Maya Schwartz/The Daily Northwestern
FlowersFlowers, a 2023 grant recipient, used Sustain Evanston to fund composting services for a year.

For over 10 years, Evanston floral studio FlowersFlowers owner Joanne Leiman had been looking to compost the store’s plant waste. However, the cost had always made her hesitate, she said.

So last year, when Leiman learned of Sustain Evanston —a grant program that helps local businesses fund projects in line with the city’s Climate Action and Resilience Plan goals — she applied.

The city awarded FlowersFlowers about $3,000 to pay for a year of composting and to “jumpstart” the company’s path to sustainability. 

“It’s easy to do, and it makes a difference every day,” Leiman said. “Now that we’re in the habit of doing it, it’s one of those things where I can’t imagine not doing it any longer.”

Last year, the city awarded over $200,000 in Sustain Evanston grants to 18 small businesses. This year, the city has increased the pool to $500,000, and the program is accepting proposals on a rolling basis until June 30. 

Collective Resource Compost Cooperative, a Chicago area compost collection company, received the maximum $25,000 grant from the city. They used the funds to make down payments on electric vehicles for their composting container swap service, according to Vice President Mary Beth Schaye. 

“There’s direct benefit to the residents of Evanston because we’re no longer using petroleum powered vehicles to do the pickups,” she said. 

Collective Resource Compost Cooperative also worked with several businesses who used their grant money from Sustain Evanston to pay for the company’s composting services, including FlowersFlowers and Evanston restaurant Picnic. 

As a member of the Circular Evanston Working Group, Schaye said she has met with several small businesses to learn about their sustainability goals. The group educates and advocates for a circular economy, which includes integrating composting and recycling into businesses. She called Sustain Evanston “a fantastic program.”

“A lot of particularly small local businesses are very community focused,” Schaye said. “They know what they would like to do that would make their business more sustainable. They just can’t necessarily afford it.” 

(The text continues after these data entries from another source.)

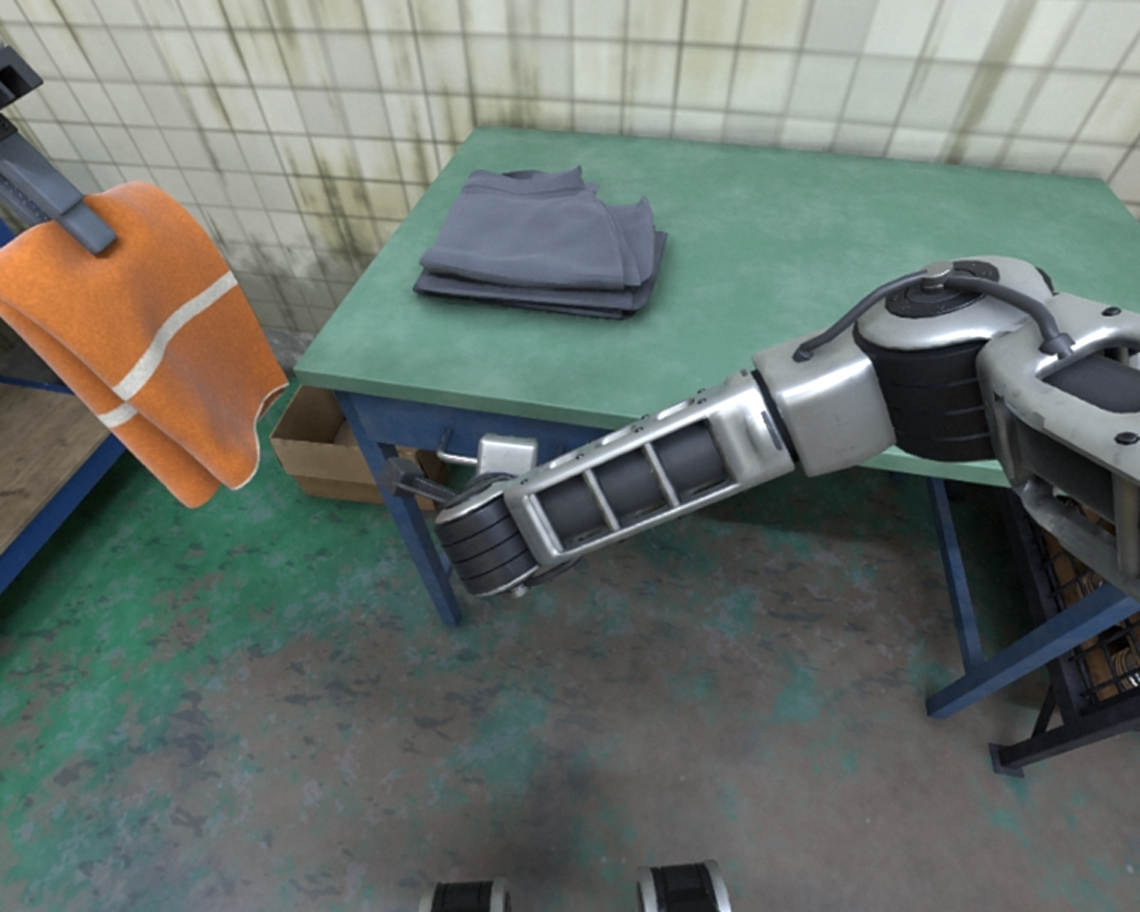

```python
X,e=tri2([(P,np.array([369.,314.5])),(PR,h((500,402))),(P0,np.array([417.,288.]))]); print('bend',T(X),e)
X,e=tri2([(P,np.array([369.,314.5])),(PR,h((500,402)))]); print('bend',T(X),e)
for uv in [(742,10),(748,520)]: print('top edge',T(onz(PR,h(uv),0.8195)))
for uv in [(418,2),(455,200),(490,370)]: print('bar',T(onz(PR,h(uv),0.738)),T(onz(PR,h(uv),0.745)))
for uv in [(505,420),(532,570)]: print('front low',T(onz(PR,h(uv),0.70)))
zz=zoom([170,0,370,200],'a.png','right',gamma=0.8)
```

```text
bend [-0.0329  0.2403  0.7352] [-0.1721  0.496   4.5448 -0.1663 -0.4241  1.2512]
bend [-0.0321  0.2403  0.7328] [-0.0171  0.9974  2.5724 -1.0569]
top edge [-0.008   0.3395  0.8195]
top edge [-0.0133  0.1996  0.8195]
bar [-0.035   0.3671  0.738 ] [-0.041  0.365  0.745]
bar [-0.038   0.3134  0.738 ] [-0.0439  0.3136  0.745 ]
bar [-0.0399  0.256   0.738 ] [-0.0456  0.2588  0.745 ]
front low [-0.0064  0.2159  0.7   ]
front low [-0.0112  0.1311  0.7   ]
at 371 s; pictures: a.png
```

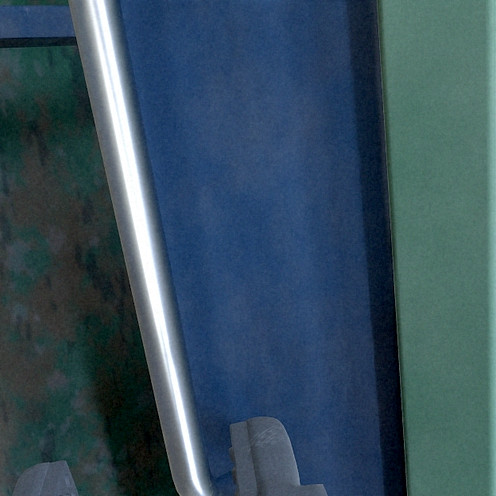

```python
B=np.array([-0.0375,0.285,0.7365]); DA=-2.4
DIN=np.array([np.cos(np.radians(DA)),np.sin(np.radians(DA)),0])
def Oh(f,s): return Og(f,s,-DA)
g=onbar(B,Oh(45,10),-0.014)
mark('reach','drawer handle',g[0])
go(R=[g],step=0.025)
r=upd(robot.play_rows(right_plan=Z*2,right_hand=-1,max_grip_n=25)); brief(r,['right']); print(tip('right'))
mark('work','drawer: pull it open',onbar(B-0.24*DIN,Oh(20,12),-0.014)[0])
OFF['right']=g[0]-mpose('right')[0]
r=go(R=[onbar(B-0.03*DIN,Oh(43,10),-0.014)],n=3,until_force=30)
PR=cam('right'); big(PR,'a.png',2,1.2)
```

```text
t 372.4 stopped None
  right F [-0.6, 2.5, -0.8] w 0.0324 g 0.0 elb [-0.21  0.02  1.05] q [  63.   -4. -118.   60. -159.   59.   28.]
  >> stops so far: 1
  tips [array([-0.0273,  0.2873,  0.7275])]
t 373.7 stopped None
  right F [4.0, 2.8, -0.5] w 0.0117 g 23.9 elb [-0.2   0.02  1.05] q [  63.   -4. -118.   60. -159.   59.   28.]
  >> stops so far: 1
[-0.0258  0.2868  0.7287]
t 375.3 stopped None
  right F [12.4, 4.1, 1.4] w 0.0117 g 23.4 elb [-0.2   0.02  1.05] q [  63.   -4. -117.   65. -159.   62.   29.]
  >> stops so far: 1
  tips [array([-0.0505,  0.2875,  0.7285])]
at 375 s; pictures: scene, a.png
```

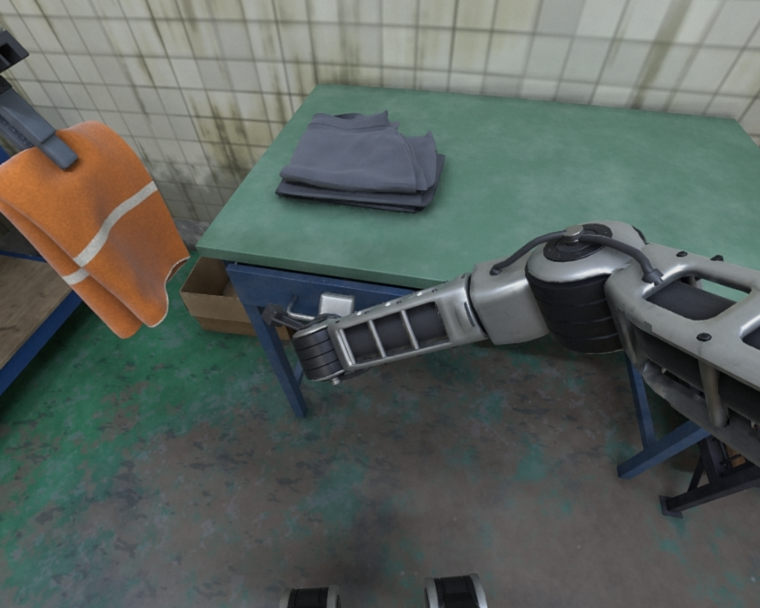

Leslie Cousineau of DMAC Architecture & Interiors, an Evanston-based architectural firm, said the company received funding to create a “pocket park” behind their building. 

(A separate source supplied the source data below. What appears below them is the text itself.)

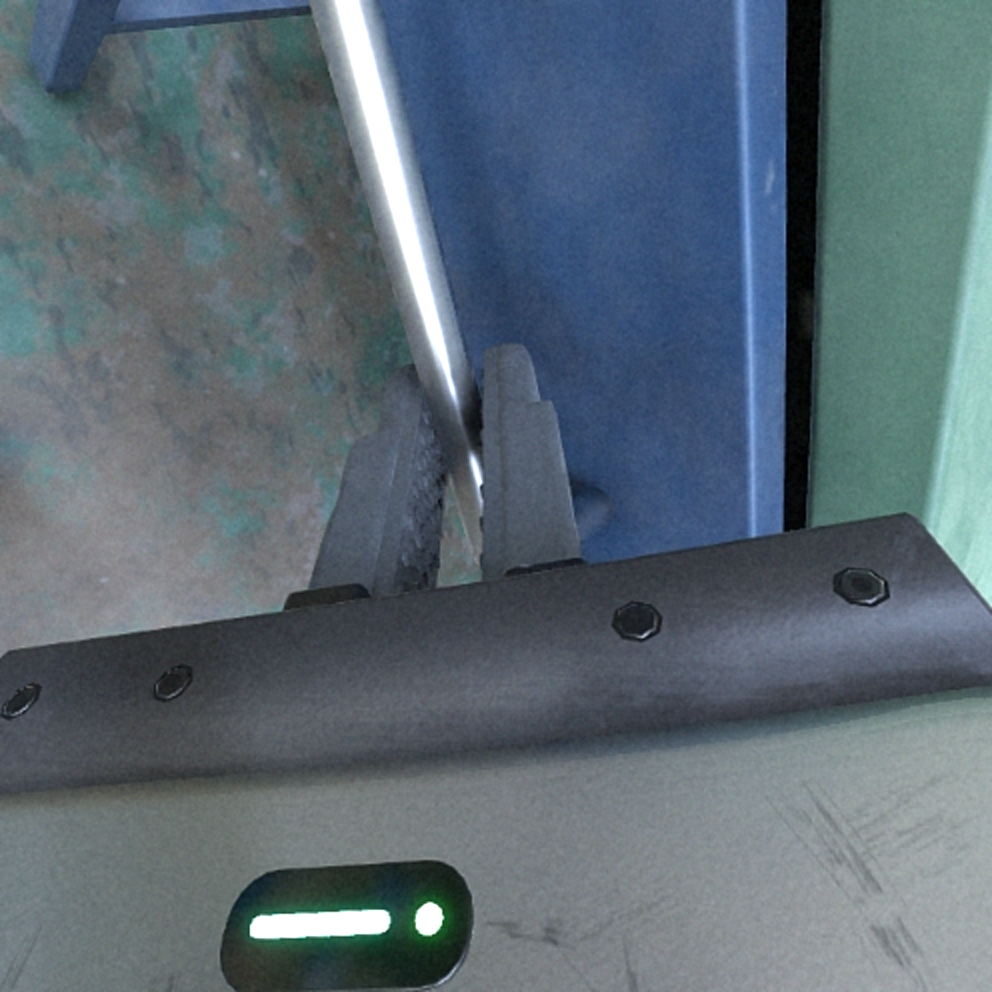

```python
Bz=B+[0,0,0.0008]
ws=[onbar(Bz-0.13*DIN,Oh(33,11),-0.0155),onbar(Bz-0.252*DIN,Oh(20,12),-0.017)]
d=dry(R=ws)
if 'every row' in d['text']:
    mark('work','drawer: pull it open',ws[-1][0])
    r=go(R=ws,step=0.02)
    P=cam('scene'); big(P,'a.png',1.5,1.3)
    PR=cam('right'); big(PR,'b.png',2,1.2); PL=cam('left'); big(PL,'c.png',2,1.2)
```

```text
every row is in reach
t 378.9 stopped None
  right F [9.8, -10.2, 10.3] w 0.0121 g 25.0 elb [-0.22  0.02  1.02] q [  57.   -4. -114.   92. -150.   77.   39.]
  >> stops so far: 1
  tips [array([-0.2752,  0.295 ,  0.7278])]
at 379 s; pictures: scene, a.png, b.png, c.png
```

Anticipated to be completed by this April, the planned park includes native plants, as well as permeable pavers and a wall to screen recycling and trash bins, adding green space to the area and controlling stormwater, Cousineau said. 

Soul & Smoke, a barbecue restaurant, had already been composting and recycling when they applied for the grant, but wanted to find ways to improve their sustainability, CEO Heather Bublick said. 

After speaking with a program representative about available solutions and submitting quotes, the company applied and received over $9,500 in grant money. 

So far, the restaurant has used the money to replace their gas fryer with an electric fryer, and they plan to apply for the grant again this year. The restaurant hopes to replace its air curtains with screens for their windows to save energy, Bublick said. 

“It’s a really great way to dip your toe into the sustainability world and for us, as a community, to walk the walk,” Bublick said. “It’s a great effort that the city’s making.”